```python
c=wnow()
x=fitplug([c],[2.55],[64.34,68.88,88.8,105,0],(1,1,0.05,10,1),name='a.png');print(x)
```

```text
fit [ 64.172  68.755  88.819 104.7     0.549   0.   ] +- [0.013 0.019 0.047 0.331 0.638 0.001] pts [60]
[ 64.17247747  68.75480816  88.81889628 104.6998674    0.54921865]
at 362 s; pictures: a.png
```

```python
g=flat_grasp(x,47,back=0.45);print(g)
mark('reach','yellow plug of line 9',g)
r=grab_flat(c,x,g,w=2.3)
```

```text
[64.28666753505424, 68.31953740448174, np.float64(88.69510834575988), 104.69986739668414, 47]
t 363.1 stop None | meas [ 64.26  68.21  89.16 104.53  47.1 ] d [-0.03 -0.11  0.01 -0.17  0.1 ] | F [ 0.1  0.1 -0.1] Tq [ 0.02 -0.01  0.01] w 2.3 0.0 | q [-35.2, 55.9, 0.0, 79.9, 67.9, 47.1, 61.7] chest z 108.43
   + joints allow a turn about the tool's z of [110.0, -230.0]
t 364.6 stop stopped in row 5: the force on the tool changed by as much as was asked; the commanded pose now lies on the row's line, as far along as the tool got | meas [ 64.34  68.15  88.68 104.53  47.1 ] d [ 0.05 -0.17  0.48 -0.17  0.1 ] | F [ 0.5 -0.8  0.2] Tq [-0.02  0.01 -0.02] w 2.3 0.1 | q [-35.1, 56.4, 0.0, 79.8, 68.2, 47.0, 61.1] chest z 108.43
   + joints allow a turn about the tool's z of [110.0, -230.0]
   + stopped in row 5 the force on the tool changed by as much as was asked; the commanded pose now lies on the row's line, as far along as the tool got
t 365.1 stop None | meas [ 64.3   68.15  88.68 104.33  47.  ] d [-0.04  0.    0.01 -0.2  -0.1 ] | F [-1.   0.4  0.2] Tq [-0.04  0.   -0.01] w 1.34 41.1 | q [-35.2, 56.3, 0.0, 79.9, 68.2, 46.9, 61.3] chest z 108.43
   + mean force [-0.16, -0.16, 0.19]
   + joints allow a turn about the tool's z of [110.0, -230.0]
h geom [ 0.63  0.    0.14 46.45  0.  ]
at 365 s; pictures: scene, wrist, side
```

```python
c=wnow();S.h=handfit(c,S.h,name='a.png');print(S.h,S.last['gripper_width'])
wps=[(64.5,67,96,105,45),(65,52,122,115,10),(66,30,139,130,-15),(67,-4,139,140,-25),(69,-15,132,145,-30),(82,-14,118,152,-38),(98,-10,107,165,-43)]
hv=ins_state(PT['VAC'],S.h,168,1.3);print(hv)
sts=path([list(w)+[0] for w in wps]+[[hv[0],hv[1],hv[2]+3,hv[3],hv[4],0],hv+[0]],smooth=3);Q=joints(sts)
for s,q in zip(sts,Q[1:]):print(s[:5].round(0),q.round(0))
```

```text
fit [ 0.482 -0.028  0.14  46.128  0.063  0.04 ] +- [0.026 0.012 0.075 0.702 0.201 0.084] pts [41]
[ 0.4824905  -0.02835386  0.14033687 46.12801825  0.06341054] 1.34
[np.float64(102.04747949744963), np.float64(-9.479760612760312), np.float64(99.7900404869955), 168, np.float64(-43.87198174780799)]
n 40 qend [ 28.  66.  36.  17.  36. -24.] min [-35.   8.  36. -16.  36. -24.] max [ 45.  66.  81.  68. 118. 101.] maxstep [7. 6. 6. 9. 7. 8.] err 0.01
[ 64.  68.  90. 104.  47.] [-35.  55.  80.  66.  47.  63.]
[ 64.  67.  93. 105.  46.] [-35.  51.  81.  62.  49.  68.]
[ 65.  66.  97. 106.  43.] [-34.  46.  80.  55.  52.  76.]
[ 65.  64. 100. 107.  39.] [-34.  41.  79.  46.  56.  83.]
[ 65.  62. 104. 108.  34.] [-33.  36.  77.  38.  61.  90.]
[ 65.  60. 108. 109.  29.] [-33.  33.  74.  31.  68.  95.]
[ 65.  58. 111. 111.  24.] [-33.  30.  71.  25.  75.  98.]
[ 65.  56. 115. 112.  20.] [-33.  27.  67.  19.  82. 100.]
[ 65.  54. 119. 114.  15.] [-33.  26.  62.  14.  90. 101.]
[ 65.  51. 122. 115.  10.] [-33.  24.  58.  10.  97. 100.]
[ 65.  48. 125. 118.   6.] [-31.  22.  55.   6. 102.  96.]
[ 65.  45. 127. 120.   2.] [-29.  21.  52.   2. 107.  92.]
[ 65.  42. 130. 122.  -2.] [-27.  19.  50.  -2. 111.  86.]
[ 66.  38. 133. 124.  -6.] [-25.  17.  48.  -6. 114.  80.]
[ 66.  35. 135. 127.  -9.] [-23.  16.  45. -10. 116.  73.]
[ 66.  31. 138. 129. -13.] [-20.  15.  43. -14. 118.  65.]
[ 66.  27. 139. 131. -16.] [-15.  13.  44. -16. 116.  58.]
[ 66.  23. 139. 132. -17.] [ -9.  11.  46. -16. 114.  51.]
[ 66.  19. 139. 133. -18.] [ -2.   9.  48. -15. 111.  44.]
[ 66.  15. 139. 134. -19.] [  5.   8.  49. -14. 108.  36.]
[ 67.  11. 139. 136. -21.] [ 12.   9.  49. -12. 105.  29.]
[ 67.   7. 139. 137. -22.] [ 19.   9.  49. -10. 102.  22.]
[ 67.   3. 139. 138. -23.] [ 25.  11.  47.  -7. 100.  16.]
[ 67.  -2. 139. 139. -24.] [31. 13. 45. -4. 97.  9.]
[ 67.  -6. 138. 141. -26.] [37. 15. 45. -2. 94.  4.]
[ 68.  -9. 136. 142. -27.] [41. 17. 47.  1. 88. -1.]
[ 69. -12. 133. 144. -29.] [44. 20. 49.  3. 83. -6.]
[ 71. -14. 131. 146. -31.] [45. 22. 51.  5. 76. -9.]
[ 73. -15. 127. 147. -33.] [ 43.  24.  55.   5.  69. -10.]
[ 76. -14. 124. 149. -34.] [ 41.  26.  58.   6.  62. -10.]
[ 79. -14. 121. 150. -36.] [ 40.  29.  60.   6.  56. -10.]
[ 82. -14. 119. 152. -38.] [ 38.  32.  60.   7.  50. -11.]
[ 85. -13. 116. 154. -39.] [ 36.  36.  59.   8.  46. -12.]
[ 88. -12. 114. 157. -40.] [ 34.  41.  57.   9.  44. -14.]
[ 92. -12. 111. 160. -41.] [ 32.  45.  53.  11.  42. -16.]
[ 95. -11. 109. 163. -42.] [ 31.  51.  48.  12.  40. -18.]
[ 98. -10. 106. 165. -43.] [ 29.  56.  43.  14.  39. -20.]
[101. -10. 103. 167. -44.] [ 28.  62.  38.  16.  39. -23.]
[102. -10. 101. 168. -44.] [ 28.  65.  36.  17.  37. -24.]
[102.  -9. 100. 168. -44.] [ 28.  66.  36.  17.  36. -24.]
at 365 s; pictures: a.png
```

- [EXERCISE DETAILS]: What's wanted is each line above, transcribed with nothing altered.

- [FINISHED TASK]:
```python
c=wnow()
x=fitplug([c],[2.55],[64.34,68.88,88.8,105,0],(1,1,0.05,10,1),name='a.png');print(x)
```

```text
fit [ 64.172  68.755  88.819 104.7     0.549   0.   ] +- [0.013 0.019 0.047 0.331 0.638 0.001] pts [60]
[ 64.17247747  68.75480816  88.81889628 104.6998674    0.54921865]
at 362 s; pictures: a.png
```

```python
g=flat_grasp(x,47,back=0.45);print(g)
mark('reach','yellow plug of line 9',g)
r=grab_flat(c,x,g,w=2.3)
```

```text
[64.28666753505424, 68.31953740448174, np.float64(88.69510834575988), 104.69986739668414, 47]
t 363.1 stop None | meas [ 64.26  68.21  89.16 104.53  47.1 ] d [-0.03 -0.11  0.01 -0.17  0.1 ] | F [ 0.1  0.1 -0.1] Tq [ 0.02 -0.01  0.01] w 2.3 0.0 | q [-35.2, 55.9, 0.0, 79.9, 67.9, 47.1, 61.7] chest z 108.43
   + joints allow a turn about the tool's z of [110.0, -230.0]
t 364.6 stop stopped in row 5: the force on the tool changed by as much as was asked; the commanded pose now lies on the row's line, as far along as the tool got | meas [ 64.34  68.15  88.68 104.53  47.1 ] d [ 0.05 -0.17  0.48 -0.17  0.1 ] | F [ 0.5 -0.8  0.2] Tq [-0.02  0.01 -0.02] w 2.3 0.1 | q [-35.1, 56.4, 0.0, 79.8, 68.2, 47.0, 61.1] chest z 108.43
   + joints allow a turn about the tool's z of [110.0, -230.0]
   + stopped in row 5 the force on the tool changed by as much as was asked; the commanded pose now lies on the row's line, as far along as the tool got
t 365.1 stop None | meas [ 64.3   68.15  88.68 104.33  47.  ] d [-0.04  0.    0.01 -0.2  -0.1 ] | F [-1.   0.4  0.2] Tq [-0.04  0.   -0.01] w 1.34 41.1 | q [-35.2, 56.3, 0.0, 79.9, 68.2, 46.9, 61.3] chest z 108.43
   + mean force [-0.16, -0.16, 0.19]
   + joints allow a turn about the tool's z of [110.0, -230.0]
h geom [ 0.63  0.    0.14 46.45  0.  ]
at 365 s; pictures: scene, wrist, side
```

```python
c=wnow();S.h=handfit(c,S.h,name='a.png');print(S.h,S.last['gripper_width'])
wps=[(64.5,67,96,105,45),(65,52,122,115,10),(66,30,139,130,-15),(67,-4,139,140,-25),(69,-15,132,145,-30),(82,-14,118,152,-38),(98,-10,107,165,-43)]
hv=ins_state(PT['VAC'],S.h,168,1.3);print(hv)
sts=path([list(w)+[0] for w in wps]+[[hv[0],hv[1],hv[2]+3,hv[3],hv[4],0],hv+[0]],smooth=3);Q=joints(sts)
for s,q in zip(sts,Q[1:]):print(s[:5].round(0),q.round(0))
```

```text
fit [ 0.482 -0.028  0.14  46.128  0.063  0.04 ] +- [0.026 0.012 0.075 0.702 0.201 0.084] pts [41]
[ 0.4824905  -0.02835386  0.14033687 46.12801825  0.06341054] 1.34
[np.float64(102.04747949744963), np.float64(-9.479760612760312), np.float64(99.7900404869955), 168, np.float64(-43.87198174780799)]
n 40 qend [ 28.  66.  36.  17.  36. -24.] min [-35.   8.  36. -16.  36. -24.] max [ 45.  66.  81.  68. 118. 101.] maxstep [7. 6. 6. 9. 7. 8.] err 0.01
[ 64.  68.  90. 104.  47.] [-35.  55.  80.  66.  47.  63.]
[ 64.  67.  93. 105.  46.] [-35.  51.  81.  62.  49.  68.]
[ 65.  66.  97. 106.  43.] [-34.  46.  80.  55.  52.  76.]
[ 65.  64. 100. 107.  39.] [-34.  41.  79.  46.  56.  83.]
[ 65.  62. 104. 108.  34.] [-33.  36.  77.  38.  61.  90.]
[ 65.  60. 108. 109.  29.] [-33.  33.  74.  31.  68.  95.]
[ 65.  58. 111. 111.  24.] [-33.  30.  71.  25.  75.  98.]
[ 65.  56. 115. 112.  20.] [-33.  27.  67.  19.  82. 100.]
[ 65.  54. 119. 114.  15.] [-33.  26.  62.  14.  90. 101.]
[ 65.  51. 122. 115.  10.] [-33.  24.  58.  10.  97. 100.]
[ 65.  48. 125. 118.   6.] [-31.  22.  55.   6. 102.  96.]
[ 65.  45. 127. 120.   2.] [-29.  21.  52.   2. 107.  92.]
[ 65.  42. 130. 122.  -2.] [-27.  19.  50.  -2. 111.  86.]
[ 66.  38. 133. 124.  -6.] [-25.  17.  48.  -6. 114.  80.]
[ 66.  35. 135. 127.  -9.] [-23.  16.  45. -10. 116.  73.]
[ 66.  31. 138. 129. -13.] [-20.  15.  43. -14. 118.  65.]
[ 66.  27. 139. 131. -16.] [-15.  13.  44. -16. 116.  58.]
[ 66.  23. 139. 132. -17.] [ -9.  11.  46. -16. 114.  51.]
[ 66.  19. 139. 133. -18.] [ -2.   9.  48. -15. 111.  44.]
[ 66.  15. 139. 134. -19.] [  5.   8.  49. -14. 108.  36.]
[ 67.  11. 139. 136. -21.] [ 12.   9.  49. -12. 105.  29.]
[ 67.   7. 139. 137. -22.] [ 19.   9.  49. -10. 102.  22.]
[ 67.   3. 139. 138. -23.] [ 25.  11.  47.  -7. 100.  16.]
[ 67.  -2. 139. 139. -24.] [31. 13. 45. -4. 97.  9.]
[ 67.  -6. 138. 141. -26.] [37. 15. 45. -2. 94.  4.]
[ 68.  -9. 136. 142. -27.] [41. 17. 47.  1. 88. -1.]
[ 69. -12. 133. 144. -29.] [44. 20. 49.  3. 83. -6.]
[ 71. -14. 131. 146. -31.] [45. 22. 51.  5. 76. -9.]
[ 73. -15. 127. 147. -33.] [ 43.  24.  55.   5.  69. -10.]
[ 76. -14. 124. 149. -34.] [ 41.  26.  58.   6.  62. -10.]
[ 79. -14. 121. 150. -36.] [ 40.  29.  60.   6.  56. -10.]
[ 82. -14. 119. 152. -38.] [ 38.  32.  60.   7.  50. -11.]
[ 85. -13. 116. 154. -39.] [ 36.  36.  59.   8.  46. -12.]
[ 88. -12. 114. 157. -40.] [ 34.  41.  57.   9.  44. -14.]
[ 92. -12. 111. 160. -41.] [ 32.  45.  53.  11.  42. -16.]
[ 95. -11. 109. 163. -42.] [ 31.  51.  48.  12.  40. -18.]
[ 98. -10. 106. 165. -43.] [ 29.  56.  43.  14.  39. -20.]
[101. -10. 103. 167. -44.] [ 28.  62.  38.  16.  39. -23.]
[102. -10. 101. 168. -44.] [ 28.  65.  36.  17.  37. -24.]
[102.  -9. 100. 168. -44.] [ 28.  66.  36.  17.  36. -24.]
at 365 s; pictures: a.png
```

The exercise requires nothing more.